Ao longo de toda sua vida e, sobretudo, depois da sua morte, sua dimensão maior sempre foi a imaterial, a transcendente, a intangível e, acima de tudo, a afetiva. Porque foi no sentimento do amor que se deu nosso convívio e foi em outro sentimento, o da dor, que se deu nosso afastamento. Mas sempre foi o sentimento, sempre ele, o fio condutor do nosso vínculo. E sempre será.   Após um trauma dessa dimensão, espero que pais e filhos não desperdicem nem um segundo. Que consigam transformar momentos ruins em bons ensinamentos. Que, em vez de divergir, amem desmedidamente, superem as adversidades e sejam felizes ininterruptamente. Em vida, ainda é possível desfrutar desses sentimentos. Não percam o célere e precioso tempo de vocês. Hoje, meu pai está morto e não tenho mais essa oportunidade.   Tragédias pessoais fazem parte da vida. Mas a vida nos reserva recompensas que somente a escala do tempo pode nos fazer perceber e aquilatar. Sim, perdi precocemente meu amado pai.
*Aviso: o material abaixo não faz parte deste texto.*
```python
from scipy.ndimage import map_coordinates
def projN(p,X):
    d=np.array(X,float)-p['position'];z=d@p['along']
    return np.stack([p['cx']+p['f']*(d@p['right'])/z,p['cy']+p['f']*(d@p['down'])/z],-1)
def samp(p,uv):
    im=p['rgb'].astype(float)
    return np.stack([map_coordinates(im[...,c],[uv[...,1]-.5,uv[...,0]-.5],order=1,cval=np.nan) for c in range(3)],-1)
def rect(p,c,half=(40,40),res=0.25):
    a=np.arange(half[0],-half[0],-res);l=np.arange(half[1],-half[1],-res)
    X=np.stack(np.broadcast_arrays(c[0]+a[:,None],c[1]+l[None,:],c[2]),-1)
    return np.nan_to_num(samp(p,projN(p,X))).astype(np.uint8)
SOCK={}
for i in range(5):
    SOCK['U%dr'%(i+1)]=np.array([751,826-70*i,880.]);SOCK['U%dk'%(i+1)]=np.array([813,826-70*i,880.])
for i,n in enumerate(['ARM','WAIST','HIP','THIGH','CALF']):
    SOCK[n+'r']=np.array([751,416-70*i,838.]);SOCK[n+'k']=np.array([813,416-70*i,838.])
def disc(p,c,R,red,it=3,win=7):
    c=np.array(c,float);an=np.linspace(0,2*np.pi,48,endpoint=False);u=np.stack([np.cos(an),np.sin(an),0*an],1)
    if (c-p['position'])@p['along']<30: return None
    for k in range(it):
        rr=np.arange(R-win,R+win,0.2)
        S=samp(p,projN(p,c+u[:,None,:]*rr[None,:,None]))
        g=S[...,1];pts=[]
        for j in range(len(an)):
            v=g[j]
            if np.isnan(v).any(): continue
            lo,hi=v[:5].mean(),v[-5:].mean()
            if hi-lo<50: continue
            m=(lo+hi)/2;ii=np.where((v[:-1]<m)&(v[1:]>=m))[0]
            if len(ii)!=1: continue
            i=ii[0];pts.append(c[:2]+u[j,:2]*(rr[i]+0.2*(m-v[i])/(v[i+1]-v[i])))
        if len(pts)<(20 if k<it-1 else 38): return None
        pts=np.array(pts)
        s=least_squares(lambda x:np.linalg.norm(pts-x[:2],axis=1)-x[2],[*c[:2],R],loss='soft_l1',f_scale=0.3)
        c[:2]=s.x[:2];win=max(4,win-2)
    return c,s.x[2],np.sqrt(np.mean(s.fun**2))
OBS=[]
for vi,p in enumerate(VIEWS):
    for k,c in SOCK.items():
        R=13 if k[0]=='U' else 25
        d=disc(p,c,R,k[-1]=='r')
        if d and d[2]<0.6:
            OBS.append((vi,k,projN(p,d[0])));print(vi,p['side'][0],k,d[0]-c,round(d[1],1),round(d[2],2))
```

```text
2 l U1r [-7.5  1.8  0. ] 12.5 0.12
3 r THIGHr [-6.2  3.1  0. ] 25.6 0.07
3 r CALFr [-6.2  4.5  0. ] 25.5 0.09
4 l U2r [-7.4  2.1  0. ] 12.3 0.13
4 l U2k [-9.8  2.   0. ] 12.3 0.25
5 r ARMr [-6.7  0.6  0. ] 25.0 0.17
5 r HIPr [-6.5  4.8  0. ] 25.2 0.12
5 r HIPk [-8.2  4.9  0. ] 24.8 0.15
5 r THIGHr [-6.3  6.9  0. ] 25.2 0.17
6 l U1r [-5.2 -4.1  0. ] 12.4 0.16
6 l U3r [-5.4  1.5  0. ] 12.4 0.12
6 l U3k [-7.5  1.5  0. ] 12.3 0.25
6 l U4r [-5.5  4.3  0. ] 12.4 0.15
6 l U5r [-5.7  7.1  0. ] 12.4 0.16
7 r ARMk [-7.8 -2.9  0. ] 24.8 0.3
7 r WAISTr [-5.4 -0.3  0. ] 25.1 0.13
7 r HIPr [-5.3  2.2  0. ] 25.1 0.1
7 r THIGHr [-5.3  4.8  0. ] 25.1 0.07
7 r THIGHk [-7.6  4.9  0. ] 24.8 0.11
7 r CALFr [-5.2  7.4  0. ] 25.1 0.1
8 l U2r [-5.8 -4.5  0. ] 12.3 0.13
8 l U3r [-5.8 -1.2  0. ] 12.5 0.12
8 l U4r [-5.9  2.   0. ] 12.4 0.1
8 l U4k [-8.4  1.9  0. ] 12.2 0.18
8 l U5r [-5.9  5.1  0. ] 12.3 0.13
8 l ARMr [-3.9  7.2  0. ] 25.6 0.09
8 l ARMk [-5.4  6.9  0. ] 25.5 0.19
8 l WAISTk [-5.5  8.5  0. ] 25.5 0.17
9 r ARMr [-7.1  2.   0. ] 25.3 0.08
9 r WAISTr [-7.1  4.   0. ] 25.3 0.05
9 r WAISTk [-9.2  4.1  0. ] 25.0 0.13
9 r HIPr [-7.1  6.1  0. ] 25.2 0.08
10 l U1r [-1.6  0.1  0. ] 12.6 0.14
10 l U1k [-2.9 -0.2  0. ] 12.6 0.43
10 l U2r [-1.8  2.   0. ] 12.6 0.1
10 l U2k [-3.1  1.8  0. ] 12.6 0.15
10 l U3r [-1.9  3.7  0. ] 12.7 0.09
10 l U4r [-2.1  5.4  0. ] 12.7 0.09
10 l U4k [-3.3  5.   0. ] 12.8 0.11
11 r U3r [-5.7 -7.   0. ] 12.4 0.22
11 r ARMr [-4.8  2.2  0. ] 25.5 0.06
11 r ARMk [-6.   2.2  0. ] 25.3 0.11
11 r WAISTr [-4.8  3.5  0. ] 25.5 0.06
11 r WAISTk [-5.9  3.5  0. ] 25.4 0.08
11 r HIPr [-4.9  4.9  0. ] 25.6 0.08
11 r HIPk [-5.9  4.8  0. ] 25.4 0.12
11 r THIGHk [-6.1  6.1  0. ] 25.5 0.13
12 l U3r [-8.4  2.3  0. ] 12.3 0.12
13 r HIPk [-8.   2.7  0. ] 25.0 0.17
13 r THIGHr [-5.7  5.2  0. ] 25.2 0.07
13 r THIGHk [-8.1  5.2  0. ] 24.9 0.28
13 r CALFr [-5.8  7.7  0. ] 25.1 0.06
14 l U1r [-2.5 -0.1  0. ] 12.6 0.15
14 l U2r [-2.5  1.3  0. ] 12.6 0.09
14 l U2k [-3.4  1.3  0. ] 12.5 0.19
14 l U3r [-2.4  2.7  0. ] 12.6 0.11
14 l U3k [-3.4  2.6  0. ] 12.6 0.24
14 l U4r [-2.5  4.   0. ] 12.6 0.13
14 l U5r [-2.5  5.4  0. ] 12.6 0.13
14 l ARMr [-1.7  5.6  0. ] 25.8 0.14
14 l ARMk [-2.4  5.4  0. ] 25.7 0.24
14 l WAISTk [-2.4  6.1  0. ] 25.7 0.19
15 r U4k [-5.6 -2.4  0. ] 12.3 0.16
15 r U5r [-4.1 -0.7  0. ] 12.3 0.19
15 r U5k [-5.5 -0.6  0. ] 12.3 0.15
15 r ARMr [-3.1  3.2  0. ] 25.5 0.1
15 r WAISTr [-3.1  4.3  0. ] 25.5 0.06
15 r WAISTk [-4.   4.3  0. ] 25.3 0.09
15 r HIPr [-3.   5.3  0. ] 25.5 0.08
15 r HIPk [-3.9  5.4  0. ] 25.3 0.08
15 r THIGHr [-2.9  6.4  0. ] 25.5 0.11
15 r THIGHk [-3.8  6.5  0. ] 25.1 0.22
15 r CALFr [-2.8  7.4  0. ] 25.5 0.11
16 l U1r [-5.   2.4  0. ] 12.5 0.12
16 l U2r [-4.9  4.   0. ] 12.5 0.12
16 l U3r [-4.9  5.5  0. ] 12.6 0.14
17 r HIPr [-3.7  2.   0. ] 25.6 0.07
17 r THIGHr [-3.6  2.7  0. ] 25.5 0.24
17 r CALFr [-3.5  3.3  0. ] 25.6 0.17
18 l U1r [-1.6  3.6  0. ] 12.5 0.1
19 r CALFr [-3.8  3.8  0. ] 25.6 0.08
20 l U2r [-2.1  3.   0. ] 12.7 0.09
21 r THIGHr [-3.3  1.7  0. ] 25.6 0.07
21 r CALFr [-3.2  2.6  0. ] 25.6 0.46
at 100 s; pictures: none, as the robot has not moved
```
Mas, nesses 20 anos, pude contar com o pilar sólido do amor da família que ele me legou. Na dor, minha mãe, Michelle, e minhas irmãs, Paula e Carolina, foram e são o esteio onde aprendemos a nos consolar e a consolidar a ligação que nos une e nos unirá até o fim dos nossos dias.

O homem público Luis Eduardo será lembrado pela história por muitas de suas virtudes. Meu pai nunca será esquecido por nós por ter nos amalgamado na família sólida e harmoniosa que ele sabiamente conseguiu construir como ser humano.   Nestes  20 anos,  muitas coisas mudaram. O Brasil mudou, a Bahia mudou, eu pessoalmente mudei. Luis Eduardo, um estadista, deputado constituinte, soube, ao seu tempo, exercer uma liderança política com sabedoria e sem limitações partidárias. Foi capaz de conviver com as diferenças e superá-las. Lutou pela estabilização da moeda e a concretização do plano real,  pois sabia da importância do país superar a hiperinflação.

Lutou pelas reformas que até hoje são pautadas diariamente na política nacional. Lutou pela valorização do poder legislativo a partir da produtividade, ao presidir a Câmara dos Deputados. Hoje, ao relembrar duas décadas sem o deputado Luis Eduardo,  me enche de orgulho saber que ele estava certo na sua maneira de enxergar o Brasil. Muitos dos seus ideais,  a história provou estarem certos. E seu exemplo de que é possível mudarmos para melhor serve de aprendizado a todos nós.

Me sinto privilegiado por ter sido concebido por um estadista, homem, pai, que tinha essa visão política, essa concepção de Brasil e da Bahia. Para mim, ele sempre será uma saudade e, sobretudo,  um exemplo. De homem, pai, cidadão e ser humano.